Ella desejava muito ser lida, por isso, no final do dia de aulas, num grande
quadro negro, quase cinzento pelo tempo que não lhe perdoou a erosão, escrevia
sobre os seus sentidos. Olhava em redor, primeiramente, numa busca demorada por
uma inspiração que fingia vir-lhe de fora. Depois, soltava o grande vulcão em que
diariamente vivia, reprimia e gemia de grutas ocas, como de um bramido
chegasse. Escrevia textos quase longos, porque não se continha na sua
necessidade de criar o que as letras lhe ditavam. Munia-se de uma burka negra e
escrevia. Durante anos, o vento ia apagando o que a noite lhe tinha soletrado.

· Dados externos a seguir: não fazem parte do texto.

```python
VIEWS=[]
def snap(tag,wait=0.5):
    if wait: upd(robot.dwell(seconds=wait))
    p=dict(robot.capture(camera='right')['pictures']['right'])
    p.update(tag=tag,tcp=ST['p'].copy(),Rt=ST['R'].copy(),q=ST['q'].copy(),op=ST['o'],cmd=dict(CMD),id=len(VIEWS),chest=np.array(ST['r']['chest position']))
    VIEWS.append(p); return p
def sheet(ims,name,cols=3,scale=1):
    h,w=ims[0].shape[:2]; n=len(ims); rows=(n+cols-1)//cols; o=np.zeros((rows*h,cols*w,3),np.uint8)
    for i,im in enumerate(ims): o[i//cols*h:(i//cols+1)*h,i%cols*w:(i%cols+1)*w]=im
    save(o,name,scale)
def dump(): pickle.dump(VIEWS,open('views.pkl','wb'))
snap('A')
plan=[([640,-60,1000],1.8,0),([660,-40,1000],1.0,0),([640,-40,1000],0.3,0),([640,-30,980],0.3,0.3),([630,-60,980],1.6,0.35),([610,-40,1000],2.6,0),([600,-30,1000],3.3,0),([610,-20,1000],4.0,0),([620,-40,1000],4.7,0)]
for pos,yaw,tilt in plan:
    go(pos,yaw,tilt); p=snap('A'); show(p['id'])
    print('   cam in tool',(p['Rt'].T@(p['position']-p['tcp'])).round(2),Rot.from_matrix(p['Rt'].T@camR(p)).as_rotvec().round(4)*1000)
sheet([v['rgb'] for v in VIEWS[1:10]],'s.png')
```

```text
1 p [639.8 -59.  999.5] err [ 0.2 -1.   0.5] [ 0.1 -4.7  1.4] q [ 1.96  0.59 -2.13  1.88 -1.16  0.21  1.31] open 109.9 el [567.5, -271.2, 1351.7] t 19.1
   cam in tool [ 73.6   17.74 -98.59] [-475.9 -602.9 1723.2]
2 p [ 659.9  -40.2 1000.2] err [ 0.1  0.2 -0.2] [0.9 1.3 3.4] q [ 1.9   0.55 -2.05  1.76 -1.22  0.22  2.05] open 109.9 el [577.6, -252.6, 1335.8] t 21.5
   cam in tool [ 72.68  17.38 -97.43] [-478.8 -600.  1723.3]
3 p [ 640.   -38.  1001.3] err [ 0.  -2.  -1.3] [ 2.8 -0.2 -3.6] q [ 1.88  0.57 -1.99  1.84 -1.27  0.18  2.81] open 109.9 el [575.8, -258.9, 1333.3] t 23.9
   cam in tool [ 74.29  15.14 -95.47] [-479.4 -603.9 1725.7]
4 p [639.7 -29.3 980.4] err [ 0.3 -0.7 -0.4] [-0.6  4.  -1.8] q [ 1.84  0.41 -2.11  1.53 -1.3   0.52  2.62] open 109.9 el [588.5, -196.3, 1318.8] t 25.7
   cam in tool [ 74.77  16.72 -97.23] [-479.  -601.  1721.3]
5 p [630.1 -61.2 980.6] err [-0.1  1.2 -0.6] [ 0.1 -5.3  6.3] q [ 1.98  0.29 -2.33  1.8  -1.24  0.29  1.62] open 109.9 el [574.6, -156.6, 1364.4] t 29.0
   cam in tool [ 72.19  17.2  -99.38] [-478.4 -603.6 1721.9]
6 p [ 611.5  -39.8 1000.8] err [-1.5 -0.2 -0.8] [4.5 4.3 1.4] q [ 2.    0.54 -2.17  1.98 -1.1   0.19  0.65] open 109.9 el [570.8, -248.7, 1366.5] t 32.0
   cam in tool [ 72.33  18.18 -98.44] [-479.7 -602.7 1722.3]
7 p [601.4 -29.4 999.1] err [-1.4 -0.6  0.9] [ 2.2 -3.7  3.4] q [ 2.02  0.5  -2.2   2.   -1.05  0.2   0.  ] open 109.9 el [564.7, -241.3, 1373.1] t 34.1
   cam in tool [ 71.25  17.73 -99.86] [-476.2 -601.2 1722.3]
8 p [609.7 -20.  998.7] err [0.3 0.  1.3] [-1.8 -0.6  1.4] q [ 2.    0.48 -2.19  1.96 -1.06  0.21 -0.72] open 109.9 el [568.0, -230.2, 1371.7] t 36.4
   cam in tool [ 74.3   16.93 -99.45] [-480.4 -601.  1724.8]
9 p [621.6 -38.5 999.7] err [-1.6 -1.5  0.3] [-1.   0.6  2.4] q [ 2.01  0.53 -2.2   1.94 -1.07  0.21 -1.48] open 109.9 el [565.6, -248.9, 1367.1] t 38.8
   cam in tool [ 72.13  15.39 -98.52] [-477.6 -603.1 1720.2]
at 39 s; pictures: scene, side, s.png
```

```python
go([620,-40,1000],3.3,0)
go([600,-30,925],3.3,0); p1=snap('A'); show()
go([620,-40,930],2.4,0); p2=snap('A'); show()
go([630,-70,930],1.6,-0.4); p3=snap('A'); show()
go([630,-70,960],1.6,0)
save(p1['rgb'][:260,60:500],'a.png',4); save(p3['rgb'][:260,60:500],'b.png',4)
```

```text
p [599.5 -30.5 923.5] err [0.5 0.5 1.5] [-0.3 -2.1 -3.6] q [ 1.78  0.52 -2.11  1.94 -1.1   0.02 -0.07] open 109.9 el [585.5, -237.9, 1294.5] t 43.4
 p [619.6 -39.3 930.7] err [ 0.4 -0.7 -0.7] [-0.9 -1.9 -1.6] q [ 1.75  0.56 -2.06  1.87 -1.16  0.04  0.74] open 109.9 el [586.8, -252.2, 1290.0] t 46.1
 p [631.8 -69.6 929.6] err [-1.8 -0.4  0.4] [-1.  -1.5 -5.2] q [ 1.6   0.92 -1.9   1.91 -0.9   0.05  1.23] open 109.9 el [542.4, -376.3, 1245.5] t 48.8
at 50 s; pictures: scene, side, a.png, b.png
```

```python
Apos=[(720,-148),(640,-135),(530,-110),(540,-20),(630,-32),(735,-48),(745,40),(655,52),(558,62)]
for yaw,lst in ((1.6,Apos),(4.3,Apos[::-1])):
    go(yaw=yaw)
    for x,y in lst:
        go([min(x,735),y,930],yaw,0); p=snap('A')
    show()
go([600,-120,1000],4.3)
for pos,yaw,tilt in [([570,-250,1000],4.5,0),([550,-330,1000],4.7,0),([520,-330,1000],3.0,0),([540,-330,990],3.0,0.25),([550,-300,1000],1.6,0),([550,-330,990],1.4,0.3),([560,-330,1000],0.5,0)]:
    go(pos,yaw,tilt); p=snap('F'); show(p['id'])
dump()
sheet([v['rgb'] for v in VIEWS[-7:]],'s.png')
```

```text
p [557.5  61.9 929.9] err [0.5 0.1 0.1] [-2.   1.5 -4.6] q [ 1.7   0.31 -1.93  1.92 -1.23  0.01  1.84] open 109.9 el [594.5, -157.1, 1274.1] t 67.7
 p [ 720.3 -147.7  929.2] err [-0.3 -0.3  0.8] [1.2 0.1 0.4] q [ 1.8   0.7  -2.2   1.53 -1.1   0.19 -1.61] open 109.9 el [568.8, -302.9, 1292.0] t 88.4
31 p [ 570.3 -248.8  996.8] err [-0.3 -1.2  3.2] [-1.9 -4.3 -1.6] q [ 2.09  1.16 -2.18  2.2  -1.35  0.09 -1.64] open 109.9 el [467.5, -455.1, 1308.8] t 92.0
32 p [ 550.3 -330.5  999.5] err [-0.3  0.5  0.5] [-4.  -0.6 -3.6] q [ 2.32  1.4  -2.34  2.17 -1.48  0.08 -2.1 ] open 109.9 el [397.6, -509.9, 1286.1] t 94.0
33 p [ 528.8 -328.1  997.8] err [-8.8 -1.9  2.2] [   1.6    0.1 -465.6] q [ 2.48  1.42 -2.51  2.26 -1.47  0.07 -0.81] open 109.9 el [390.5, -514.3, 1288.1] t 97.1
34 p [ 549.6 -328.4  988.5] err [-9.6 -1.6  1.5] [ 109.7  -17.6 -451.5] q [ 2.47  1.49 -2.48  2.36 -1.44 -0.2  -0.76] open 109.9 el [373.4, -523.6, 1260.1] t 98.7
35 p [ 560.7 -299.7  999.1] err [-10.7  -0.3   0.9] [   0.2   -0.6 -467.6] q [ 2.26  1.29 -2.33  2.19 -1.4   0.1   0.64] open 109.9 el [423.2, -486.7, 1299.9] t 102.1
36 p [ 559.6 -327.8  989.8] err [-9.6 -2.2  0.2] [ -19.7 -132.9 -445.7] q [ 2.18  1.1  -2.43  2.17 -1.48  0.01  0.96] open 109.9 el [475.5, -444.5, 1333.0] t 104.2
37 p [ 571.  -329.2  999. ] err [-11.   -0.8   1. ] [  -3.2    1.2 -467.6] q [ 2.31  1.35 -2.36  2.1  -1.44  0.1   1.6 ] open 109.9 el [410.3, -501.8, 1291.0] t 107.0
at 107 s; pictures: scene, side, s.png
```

Chegando de manhã à escola com soalho feito de terra e teto tatuando o céu,
olhava a árvore quase seca onde o quadro estava pendurado e pensava como seria
possível que todos os seus temores, gemidos e lamentos fossem sempre apagados
sem obter qualquer resposta. Numa noite qualquer apercebeu-se que tinha sido
lida:
«Peço desculpa por sujar o seu chão com as minhas botas enlameadas, mas tive
que ficar um pouco contemplando as estrelas em seu quadro. Voltarei a sujar seu
solo se assim me permitir.»
Ella corou quando leu. Quem seria aquele que lhe teria deixado uma mensagem?!
Saberia quem seria a aluna que escrevera durante a noite no quadro da escola da
aldeia naquela África tão profunda?! Ella ficou a pensar naquilo e de vez em quando
recebia mensagens sempre com um toque de personagem.
Começaram a crescer-lhe umas borboletas debaixo da burka, que de cada vez
que chegava de manhã, buscava sempre uma resposta do tal desconhecido. Pensava ser
um sábio, talvez um dos anciões da aldeia…
Durante um período, deixou de receber qualquer resposta aos seus textos
pouco elaborados. Esqueceu a sua existência. Voltou a escrever palavras tristes
sobre a vida que levava sempre ali tão longe e distante de todo o mundo que
sonhava conhecer. Falou de saudade.
Num dia qualquer, chegando cedo à escola, onde já era professora, tendo sido
a primeira a romper a manhã, vislumbrou alguém a afastar-se do quadro. Correu
para ele e deparou-se com uma nova mensagem passados tantos meses. Ele
sentia-se enternecido com as suas palavras de saudade e sentiu-as como suas.
Então, ela resolveu deixar-lhe uma resposta escrita em papiro, debaixo da
raiz mais grossa da árvore. Ele teria que perceber através de uma mensagem
codificada escrita no texto que teria então uma carta para ele.
Ella acordava sempre com uma grande ansiedade e sem sono algum, começando a
ser sempre a primeira a chegar. Durante alguns meses trocavam assim
correspondência sem nunca se encontrarem. Ela sabia que ele a via ao longe
tapada pela burka, mas nunca sabia qual dos homens era aquele sábio que tão
belas palavras desenhava, apesar de uma vez já o ter visto de costas a
afastar-se....
O Homem terminava as missivas dizendo-lhe que o pensamento se prendia nela.
Numa noite qualquer, esgueirou-se da cama, calcou a calçada e viu-o a
escrever um recado em cima do joelho. Cigarro no canto da boca, olhar
concentrado, livro debaixo do braço. Arrepiou-se. Imaginava-o mais velho, a
primeira impressão foi de choque mas no instante imediato encantou-se com
aquele Homem, mal ele lhe sorriu.
Pé ante pé, devagar e com muito medo, Ella aproximou-se vestida com uma
burka que tinha exatamente a cor dos olhos dele. A conversa demorou até
amanhecer. Trocaram algumas confidências sem se comprometerem. Sentiam-se
unidos pelas palavras faladas e escritas. Ao terceiro dia de longas conversas,
ela receosa, mas corajosa, resolveu destapar-se.
Então, ele disse-lhe:
«Atrai-me a tua beleza interior, mas a exterior não.»
Ele desfez-se em desculpas e partiram-se ambos os corações.